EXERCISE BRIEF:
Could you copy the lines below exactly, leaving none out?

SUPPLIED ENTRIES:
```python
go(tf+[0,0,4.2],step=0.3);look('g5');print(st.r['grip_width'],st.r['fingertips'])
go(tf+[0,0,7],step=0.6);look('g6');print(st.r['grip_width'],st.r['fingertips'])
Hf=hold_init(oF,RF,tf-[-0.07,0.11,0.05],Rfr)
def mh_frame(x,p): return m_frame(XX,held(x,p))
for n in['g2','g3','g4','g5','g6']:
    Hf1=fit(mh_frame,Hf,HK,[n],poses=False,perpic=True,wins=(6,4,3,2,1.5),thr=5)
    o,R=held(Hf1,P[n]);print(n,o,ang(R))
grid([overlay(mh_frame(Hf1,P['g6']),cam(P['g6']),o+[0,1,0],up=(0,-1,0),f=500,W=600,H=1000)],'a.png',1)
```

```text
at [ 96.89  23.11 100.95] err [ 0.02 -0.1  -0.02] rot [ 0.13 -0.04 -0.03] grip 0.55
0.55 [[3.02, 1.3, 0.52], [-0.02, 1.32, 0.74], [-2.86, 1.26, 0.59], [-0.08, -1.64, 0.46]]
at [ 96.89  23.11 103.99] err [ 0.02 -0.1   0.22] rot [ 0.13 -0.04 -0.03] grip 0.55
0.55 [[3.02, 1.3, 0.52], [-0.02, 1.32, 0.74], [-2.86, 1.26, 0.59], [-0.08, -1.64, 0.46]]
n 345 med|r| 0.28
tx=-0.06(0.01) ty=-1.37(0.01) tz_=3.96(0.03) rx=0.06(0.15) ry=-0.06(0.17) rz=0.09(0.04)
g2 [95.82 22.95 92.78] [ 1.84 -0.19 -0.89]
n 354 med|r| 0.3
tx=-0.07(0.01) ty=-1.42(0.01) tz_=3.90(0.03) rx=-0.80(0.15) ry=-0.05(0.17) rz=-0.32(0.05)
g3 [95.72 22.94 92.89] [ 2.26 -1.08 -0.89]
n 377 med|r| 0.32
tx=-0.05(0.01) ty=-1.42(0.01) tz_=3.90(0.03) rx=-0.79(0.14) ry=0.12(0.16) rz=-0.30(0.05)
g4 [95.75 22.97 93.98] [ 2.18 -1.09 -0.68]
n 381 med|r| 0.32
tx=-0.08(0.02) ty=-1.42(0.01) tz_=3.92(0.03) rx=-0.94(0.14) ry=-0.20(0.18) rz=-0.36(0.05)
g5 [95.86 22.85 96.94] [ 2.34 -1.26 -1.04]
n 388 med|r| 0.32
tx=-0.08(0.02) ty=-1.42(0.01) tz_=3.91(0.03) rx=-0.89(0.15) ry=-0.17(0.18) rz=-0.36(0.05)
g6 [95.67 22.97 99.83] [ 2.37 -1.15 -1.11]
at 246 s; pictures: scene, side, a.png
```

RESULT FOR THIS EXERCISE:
```python
go(tf+[0,0,4.2],step=0.3);look('g5');print(st.r['grip_width'],st.r['fingertips'])
go(tf+[0,0,7],step=0.6);look('g6');print(st.r['grip_width'],st.r['fingertips'])
Hf=hold_init(oF,RF,tf-[-0.07,0.11,0.05],Rfr)
def mh_frame(x,p): return m_frame(XX,held(x,p))
for n in['g2','g3','g4','g5','g6']:
    Hf1=fit(mh_frame,Hf,HK,[n],poses=False,perpic=True,wins=(6,4,3,2,1.5),thr=5)
    o,R=held(Hf1,P[n]);print(n,o,ang(R))
grid([overlay(mh_frame(Hf1,P['g6']),cam(P['g6']),o+[0,1,0],up=(0,-1,0),f=500,W=600,H=1000)],'a.png',1)
```

```text
at [ 96.89  23.11 100.95] err [ 0.02 -0.1  -0.02] rot [ 0.13 -0.04 -0.03] grip 0.55
0.55 [[3.02, 1.3, 0.52], [-0.02, 1.32, 0.74], [-2.86, 1.26, 0.59], [-0.08, -1.64, 0.46]]
at [ 96.89  23.11 103.99] err [ 0.02 -0.1   0.22] rot [ 0.13 -0.04 -0.03] grip 0.55
0.55 [[3.02, 1.3, 0.52], [-0.02, 1.32, 0.74], [-2.86, 1.26, 0.59], [-0.08, -1.64, 0.46]]
n 345 med|r| 0.28
tx=-0.06(0.01) ty=-1.37(0.01) tz_=3.96(0.03) rx=0.06(0.15) ry=-0.06(0.17) rz=0.09(0.04)
g2 [95.82 22.95 92.78] [ 1.84 -0.19 -0.89]
n 354 med|r| 0.3
tx=-0.07(0.01) ty=-1.42(0.01) tz_=3.90(0.03) rx=-0.80(0.15) ry=-0.05(0.17) rz=-0.32(0.05)
g3 [95.72 22.94 92.89] [ 2.26 -1.08 -0.89]
n 377 med|r| 0.32
tx=-0.05(0.01) ty=-1.42(0.01) tz_=3.90(0.03) rx=-0.79(0.14) ry=0.12(0.16) rz=-0.30(0.05)
g4 [95.75 22.97 93.98] [ 2.18 -1.09 -0.68]
n 381 med|r| 0.32
tx=-0.08(0.02) ty=-1.42(0.01) tz_=3.92(0.03) rx=-0.94(0.14) ry=-0.20(0.18) rz=-0.36(0.05)
g5 [95.86 22.85 96.94] [ 2.34 -1.26 -1.04]
n 388 med|r| 0.32
tx=-0.08(0.02) ty=-1.42(0.01) tz_=3.91(0.03) rx=-0.89(0.15) ry=-0.17(0.18) rz=-0.36(0.05)
g6 [95.67 22.97 99.83] [ 2.37 -1.15 -1.11]
at 246 s; pictures: scene, side, a.png
```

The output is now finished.